The occupation of the Kalbajar district by Armenian armed forces in the summer of 1993 provoked widespread anger in Azerbaijan and increased pressure on the government. Elchibey’s administration began facing internal difficulties under the weight of wartime conditions. During this period, former Communist Party cadres and certain elements within the military opposed Elchibey’s policies. In particular, the rebellion launched by Colonel Surat Huseynov, the frontline commander who refused to obey central authority and took control of the city of Ganja, plunged the government into crisis. When Huseynov’s armed forces began marching from Ganja toward Baku in June 1993, Elchibey decided to prevent the threat of a potential civil war. On 18 June 1993, he announced he was leaving the capital Baku and withdrawing to his birthplace, the village of Kələki in Nakhchivan.


This move, presented as temporary, effectively amounted to his relinquishment of power, and within a short time the Chairman of the Azerbaijani Parliament, Heydar Aliyev, assumed de facto control. Thus, Elchibey’s presidency ended in a coup. His removal from office was not only due to internal rebellion but also closely tied to the balance of international forces. Indeed, it is reported that Russia, unwilling to allow Azerbaijan to pursue an independent policy, employed various scenarios since early 1993 to weaken Elchibey’s administration. Azerbaijan’s authorities have stated that Russian and Iranian intelligence attempted several assassination attempts against Elchibey and, failing in those, mobilized agent structures within the Azerbaijani government. Elchibey’s policy of independence from Moscow intensified both internal and external opposition to his rule, culminating in the June 1993 coup.

Domestic and Foreign Policy

Elchibey’s domestic policy was shaped with the goal of rapidly transforming Azerbaijan into an independent and modern state. Upon assuming office, he adopted three principles he called “State-Building, Nationalization, and Unification” as his guiding framework and initiated the restructuring of state institutions.
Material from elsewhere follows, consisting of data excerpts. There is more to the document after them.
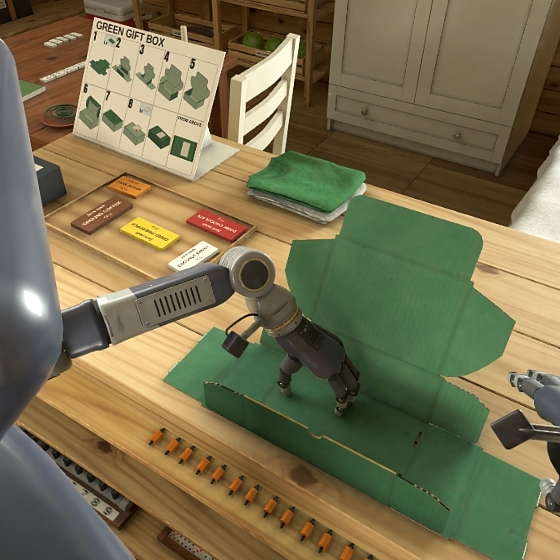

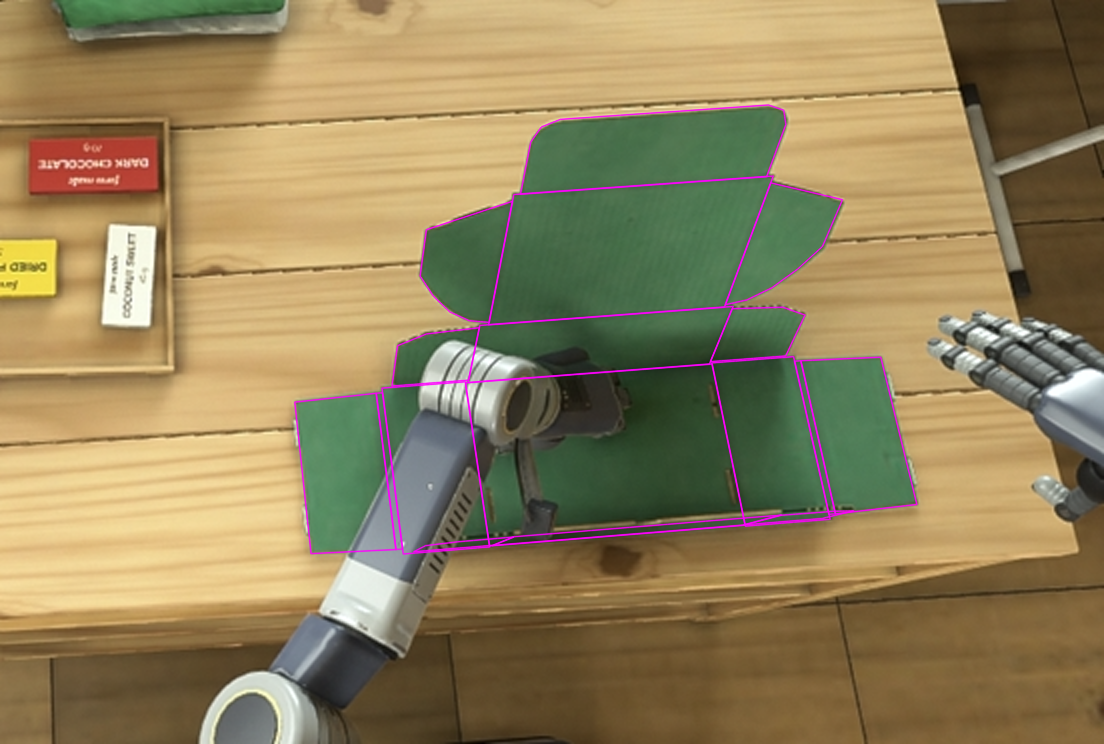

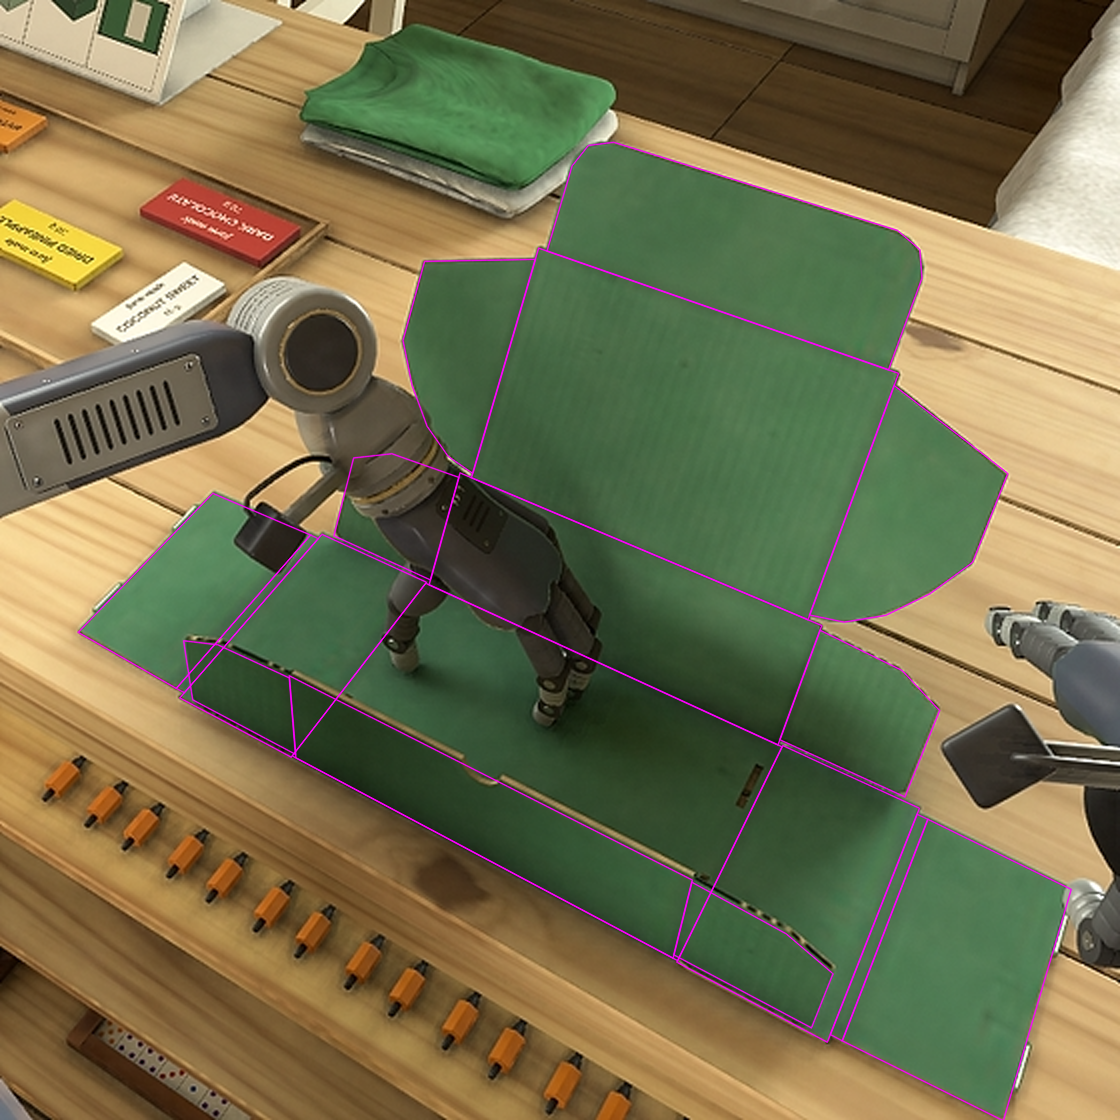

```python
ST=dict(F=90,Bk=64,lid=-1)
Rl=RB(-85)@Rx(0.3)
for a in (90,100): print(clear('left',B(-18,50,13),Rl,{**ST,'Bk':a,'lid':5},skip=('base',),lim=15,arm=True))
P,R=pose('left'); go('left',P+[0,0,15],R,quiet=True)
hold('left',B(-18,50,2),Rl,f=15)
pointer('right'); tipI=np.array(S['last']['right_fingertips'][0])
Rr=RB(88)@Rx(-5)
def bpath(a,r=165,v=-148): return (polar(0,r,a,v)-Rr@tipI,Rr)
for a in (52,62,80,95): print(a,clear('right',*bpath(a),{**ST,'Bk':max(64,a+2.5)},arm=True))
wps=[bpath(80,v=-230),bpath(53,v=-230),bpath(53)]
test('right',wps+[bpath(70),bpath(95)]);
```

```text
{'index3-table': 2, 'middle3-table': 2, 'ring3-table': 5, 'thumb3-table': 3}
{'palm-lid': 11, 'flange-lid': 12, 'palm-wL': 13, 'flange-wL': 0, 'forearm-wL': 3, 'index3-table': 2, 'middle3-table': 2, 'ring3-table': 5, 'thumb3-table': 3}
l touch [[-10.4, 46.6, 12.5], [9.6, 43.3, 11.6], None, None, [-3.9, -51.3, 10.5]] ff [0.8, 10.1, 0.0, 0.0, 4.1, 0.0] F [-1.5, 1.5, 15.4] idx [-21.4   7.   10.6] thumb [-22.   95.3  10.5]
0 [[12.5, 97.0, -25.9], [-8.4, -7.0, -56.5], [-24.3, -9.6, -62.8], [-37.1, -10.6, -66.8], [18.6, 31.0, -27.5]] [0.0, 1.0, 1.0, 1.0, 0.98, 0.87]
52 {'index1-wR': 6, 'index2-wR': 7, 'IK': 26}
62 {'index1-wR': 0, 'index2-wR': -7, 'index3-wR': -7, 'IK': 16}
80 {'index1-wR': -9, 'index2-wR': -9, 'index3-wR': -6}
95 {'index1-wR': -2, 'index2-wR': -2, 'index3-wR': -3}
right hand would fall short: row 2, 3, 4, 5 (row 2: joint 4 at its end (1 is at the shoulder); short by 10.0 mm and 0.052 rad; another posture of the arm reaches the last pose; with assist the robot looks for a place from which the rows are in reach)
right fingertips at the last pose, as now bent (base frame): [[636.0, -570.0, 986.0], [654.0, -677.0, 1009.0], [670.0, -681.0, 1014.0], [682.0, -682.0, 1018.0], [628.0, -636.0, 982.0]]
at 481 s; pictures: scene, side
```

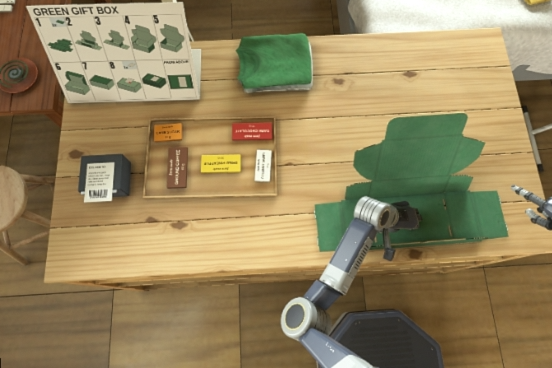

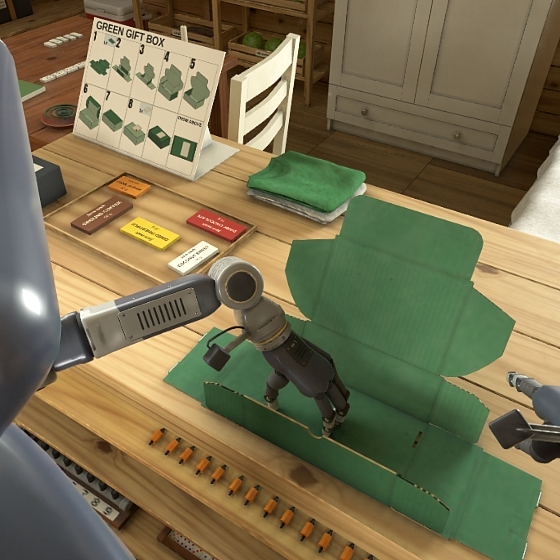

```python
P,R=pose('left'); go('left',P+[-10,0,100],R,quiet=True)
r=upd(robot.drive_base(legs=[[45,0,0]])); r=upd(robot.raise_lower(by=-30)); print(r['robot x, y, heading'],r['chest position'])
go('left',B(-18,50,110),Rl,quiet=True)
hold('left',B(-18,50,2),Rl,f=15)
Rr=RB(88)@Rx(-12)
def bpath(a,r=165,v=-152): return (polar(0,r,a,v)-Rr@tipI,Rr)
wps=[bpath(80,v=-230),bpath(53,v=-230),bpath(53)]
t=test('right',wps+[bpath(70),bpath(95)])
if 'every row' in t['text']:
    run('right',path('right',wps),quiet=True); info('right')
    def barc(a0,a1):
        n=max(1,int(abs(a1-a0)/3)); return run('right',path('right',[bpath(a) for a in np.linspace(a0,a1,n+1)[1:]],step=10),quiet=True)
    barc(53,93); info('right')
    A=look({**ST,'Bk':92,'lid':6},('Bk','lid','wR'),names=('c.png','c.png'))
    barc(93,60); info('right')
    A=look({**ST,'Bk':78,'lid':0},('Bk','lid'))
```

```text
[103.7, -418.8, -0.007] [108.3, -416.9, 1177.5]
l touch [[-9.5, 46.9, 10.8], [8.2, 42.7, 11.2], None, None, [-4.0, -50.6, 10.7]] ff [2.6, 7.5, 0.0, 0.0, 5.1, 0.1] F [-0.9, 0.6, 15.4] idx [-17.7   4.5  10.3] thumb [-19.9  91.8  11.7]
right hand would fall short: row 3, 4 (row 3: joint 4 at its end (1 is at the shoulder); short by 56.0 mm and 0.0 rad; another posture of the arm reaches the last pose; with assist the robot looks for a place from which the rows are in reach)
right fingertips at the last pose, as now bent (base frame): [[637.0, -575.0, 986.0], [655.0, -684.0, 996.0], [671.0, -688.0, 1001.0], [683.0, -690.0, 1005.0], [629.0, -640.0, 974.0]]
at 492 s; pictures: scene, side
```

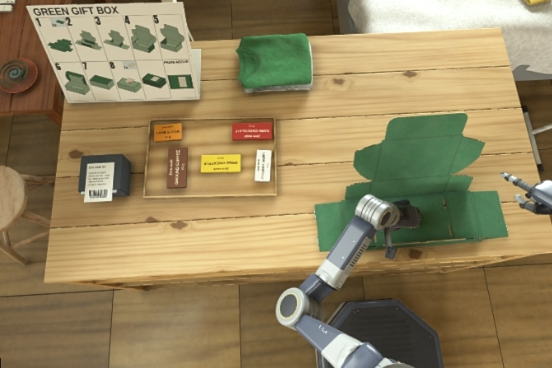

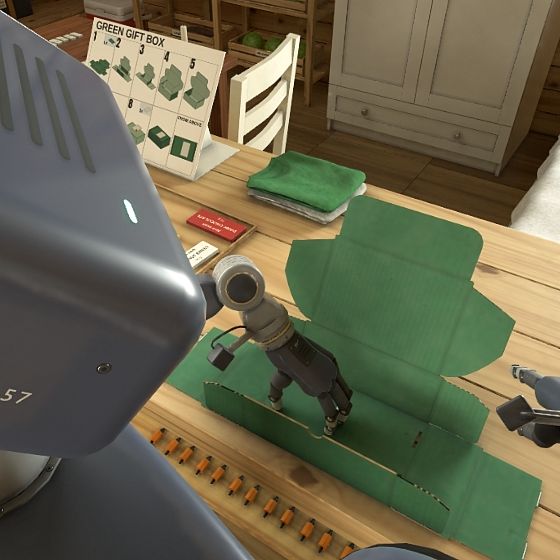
Seeking to move away from the centralized and oppressive practices inherited from the Soviet era, he aimed to establish a democratic and law-based system. Within this framework, regulations were enacted to expand freedom of expression and the press, and multi-party political life was encouraged. Elchibey promoted transparency and accountability in governance to increase public participation in administration. As he himself expressed, one of his greatest sources of inspiration was Mustafa Kemal Atatürk, the founder of the Turkish Republic; emulating Atatürk’s reforms, Elchibey sought to implement a similar modernization process in Azerbaijan.


Indeed, secularism, the supremacy of law, and the revival of national identity emerged as core principles in their activities. Steps were taken in education to emphasize the Turkish language and history and to revise the old ideological curriculum. One of his most symbolic actions was the decision to switch from the Cyrillic alphabet to the Latin alphabet for writing Azerbaijani Turkish.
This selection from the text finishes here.